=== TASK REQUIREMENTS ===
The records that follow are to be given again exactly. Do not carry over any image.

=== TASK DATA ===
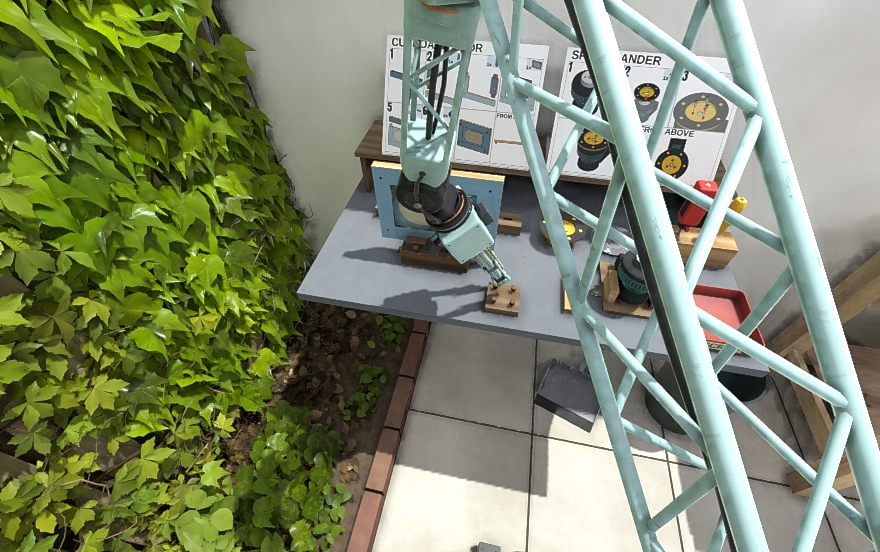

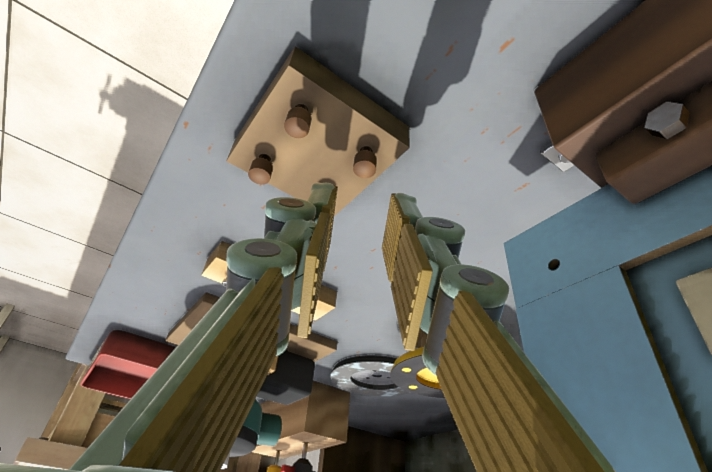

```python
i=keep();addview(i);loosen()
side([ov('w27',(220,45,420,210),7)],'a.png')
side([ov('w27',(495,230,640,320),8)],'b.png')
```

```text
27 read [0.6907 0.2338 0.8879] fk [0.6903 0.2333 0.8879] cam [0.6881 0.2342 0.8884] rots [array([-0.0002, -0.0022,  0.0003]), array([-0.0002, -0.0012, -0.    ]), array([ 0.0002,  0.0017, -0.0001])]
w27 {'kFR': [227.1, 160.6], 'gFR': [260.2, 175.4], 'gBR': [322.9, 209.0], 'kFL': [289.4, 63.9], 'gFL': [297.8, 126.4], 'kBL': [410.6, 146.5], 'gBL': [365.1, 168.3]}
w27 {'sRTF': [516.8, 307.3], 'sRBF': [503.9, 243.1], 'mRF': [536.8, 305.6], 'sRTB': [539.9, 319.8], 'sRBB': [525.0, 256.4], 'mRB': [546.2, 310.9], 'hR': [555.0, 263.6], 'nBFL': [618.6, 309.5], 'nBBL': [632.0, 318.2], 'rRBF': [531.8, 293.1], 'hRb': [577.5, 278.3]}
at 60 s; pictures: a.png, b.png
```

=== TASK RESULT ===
```python
i=keep();addview(i);loosen()
side([ov('w27',(220,45,420,210),7)],'a.png')
side([ov('w27',(495,230,640,320),8)],'b.png')
```

```text
27 read [0.6907 0.2338 0.8879] fk [0.6903 0.2333 0.8879] cam [0.6881 0.2342 0.8884] rots [array([-0.0002, -0.0022,  0.0003]), array([-0.0002, -0.0012, -0.    ]), array([ 0.0002,  0.0017, -0.0001])]
w27 {'kFR': [227.1, 160.6], 'gFR': [260.2, 175.4], 'gBR': [322.9, 209.0], 'kFL': [289.4, 63.9], 'gFL': [297.8, 126.4], 'kBL': [410.6, 146.5], 'gBL': [365.1, 168.3]}
w27 {'sRTF': [516.8, 307.3], 'sRBF': [503.9, 243.1], 'mRF': [536.8, 305.6], 'sRTB': [539.9, 319.8], 'sRBB': [525.0, 256.4], 'mRB': [546.2, 310.9], 'hR': [555.0, 263.6], 'nBFL': [618.6, 309.5], 'nBBL': [632.0, 318.2], 'rRBF': [531.8, 293.1], 'hRb': [577.5, 278.3]}
at 60 s; pictures: a.png, b.png
```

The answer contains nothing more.